App to reduce cpu speed when phone is idle?

I remember there was an app like this for the HTC Touch, when the phone is idle the app will reduce the cpu speed thus save the battery - I noticed a huge increase in battery life with the touch back then and thought it was an essential app. Is there anything like this for the HD2? I think we all can save some battery life for our HD2's
freakflow said:
I remember there was an app like this for the HTC Touch, when the phone is idle the app will reduce the cpu speed thus save the battery - I noticed a huge increase in battery life with the touch back then and thought it was an essential app. Is there anything like this for the HD2? I think we all can save some battery life for our HD2's
Click to expand...
Click to collapse
Without an app to increase cpu speed and disable dynamic speed it already does this ...

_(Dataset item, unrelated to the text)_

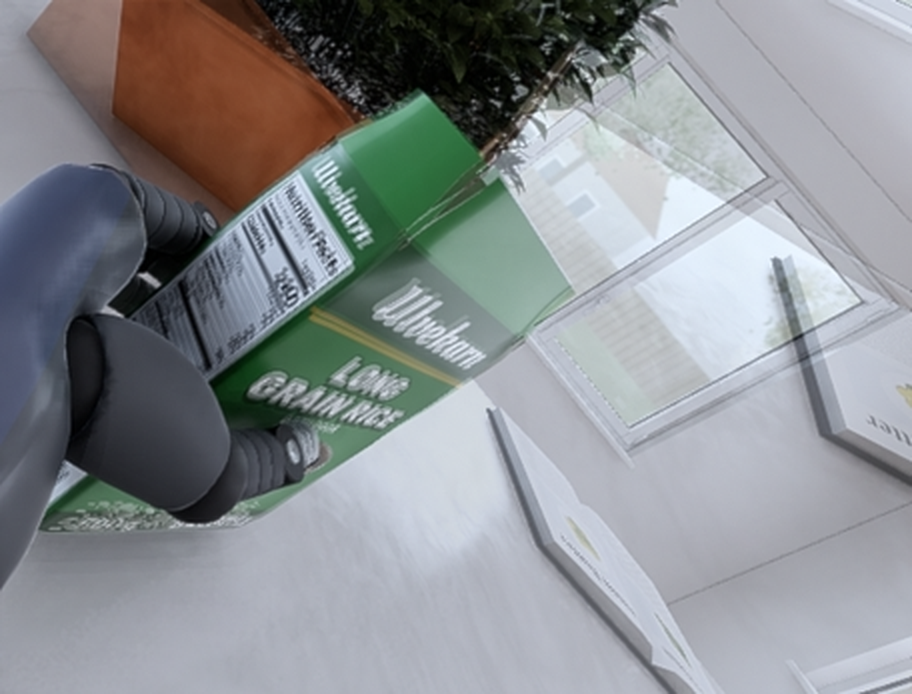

LeoCpuSpeed3 will allow you to change the settings ...
first of all, the hd2 does run at 998Ghz at optimized speeds at heavy load, otherwise at idle its 700Ghz, unused. it already has this feature built in. increasing speeds arent safe especially where theres no coolant system or heatsink on these arm cpu. peeps can do whatever with their $500 dollar investment
aoakes said:
first of all, the hd2 does run at 998Ghz at optimized speeds at heavy load, otherwise at idle its 700Ghz, unused. it already has this feature built in. increasing speeds arent safe especially where theres no coolant system or heatsink on these arm cpu. peeps can do whatever with their $500 dollar investment
Click to expand...
Click to collapse
True I would not recommend overclocking the phone, but many many people, including myself, use it locked at 998 with no problems, it gets warmer using wifi than it does at 998 ...
Also really I do not get much more battery life out of it set to dynamic ...

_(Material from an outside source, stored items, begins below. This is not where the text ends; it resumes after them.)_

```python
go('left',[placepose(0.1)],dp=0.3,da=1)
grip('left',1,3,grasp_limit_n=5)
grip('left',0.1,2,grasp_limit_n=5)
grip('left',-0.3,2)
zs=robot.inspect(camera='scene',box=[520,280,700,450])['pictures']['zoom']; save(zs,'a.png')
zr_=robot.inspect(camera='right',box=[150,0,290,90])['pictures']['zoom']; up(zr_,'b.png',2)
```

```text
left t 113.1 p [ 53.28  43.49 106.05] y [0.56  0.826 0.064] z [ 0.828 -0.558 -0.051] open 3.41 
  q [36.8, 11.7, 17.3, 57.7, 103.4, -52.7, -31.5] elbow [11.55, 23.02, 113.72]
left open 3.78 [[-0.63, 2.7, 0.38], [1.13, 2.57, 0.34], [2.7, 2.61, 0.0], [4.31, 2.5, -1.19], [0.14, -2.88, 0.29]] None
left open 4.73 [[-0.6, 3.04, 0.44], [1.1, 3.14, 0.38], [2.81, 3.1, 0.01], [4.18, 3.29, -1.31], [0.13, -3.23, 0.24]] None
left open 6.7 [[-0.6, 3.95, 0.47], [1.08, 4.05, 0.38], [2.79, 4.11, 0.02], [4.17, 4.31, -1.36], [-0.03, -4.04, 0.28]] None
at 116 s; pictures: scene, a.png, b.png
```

any app can reduce cpu below 700Mhz?
thanks.
Guys, NetRipper created an app that provides all of this. It covers all your LEO CPU manipulation needs - underclocking/overclocking even static & dynamic speed setting. Conveniently, its called Leo CPU Speed! You really have NO EXCUSE for not finding it - just type the damn words in a search box "leo cpu speed".
Please, don't act like morons!
Devs invest their precious time to create apps for you, give them intuitive names, write up tutorials, answer your questions .... it is not their job to run a search query for you - use the SEARCH box BEFORE you start hogging attention UNNECESSARILY; it'll take you less time finding it than posting up new questions!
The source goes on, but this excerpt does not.